EFI GELI support ready for testers

Eric McCorkle eric at metricspace.net
Sat May 28 13:37:32 UTC 2016


Full-disk encryption is a powerful security feature, and one which is available in one form or another in every major competing OS.  It is a requirement for data protection in many organizations, and something that many individuals desire to help protect their data.

In EFI, there is an EFI System Partition (ESP) which is expected to be formatted with msdosfs.  This contains the boot1 program.  This must be unencrypted in order for EFI to be able to read it (unless you do something fancy with coreboot or whatever).  That is the only thing that needs to live on the ESP, and the only thing that needs to be stored as plaintext.  The rest of the system past that point can reside on encrypted partitions.  Without support for GELI in the boot1/loader code, you have to keep part of the system unencrypted.

Making it so that only boot1 has to be stored as plaintext dramatically reduces the attack surface.  It can also be combined with EFI secure boot to create a powerful tamper-resistance scheme, wherein a per-machine private key is stored on the encrypted disk and used to sign boot1.  This prevents an attacker from modifying boot1, as they would need the signing key to do that, but they can't get it without decrypting the disk.

I'll also mention that my changes actually delete quite a bit of code and remove the boot1-specific filesystem backends, so that boot1 and loader now use the same filesystem and backend code.

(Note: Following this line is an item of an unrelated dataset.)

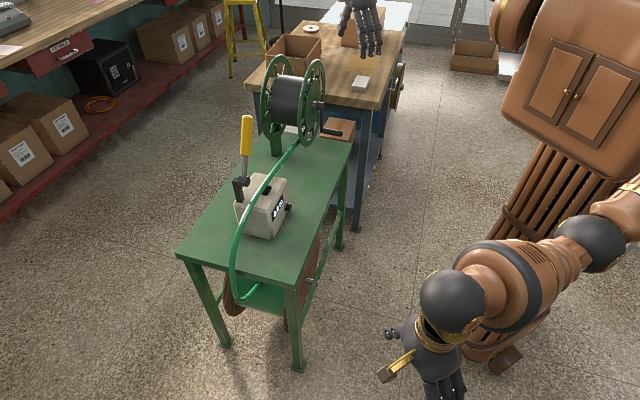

> On May 28, 2016, at 04:36, Konstantin Belousov <kostikbel at gmail.com> wrote:
> 
>> On Fri, May 27, 2016 at 07:39:57PM -0400, Eric McCorkle wrote:
>> I am pleased to announce that my work to add support for GELI in the EFI boot loader (as well as perform more general refactoring) is now ready for testing.  I am able to successfully detect multiple GELI partitions in boot1 and pass the keys into the kernel.
> 
> Can somebody explain in which way this is useful ?
> Same question for the GELI code for non-EFI loader.
> 
> BIOS cannot read raw data from the encrypted partition, so you need
> either old boot or the loader and some additional data on EFI boot
> partition anyway.
> 
> Features adds significant amount of code, which must be maintained in
> parallel with the kernel code.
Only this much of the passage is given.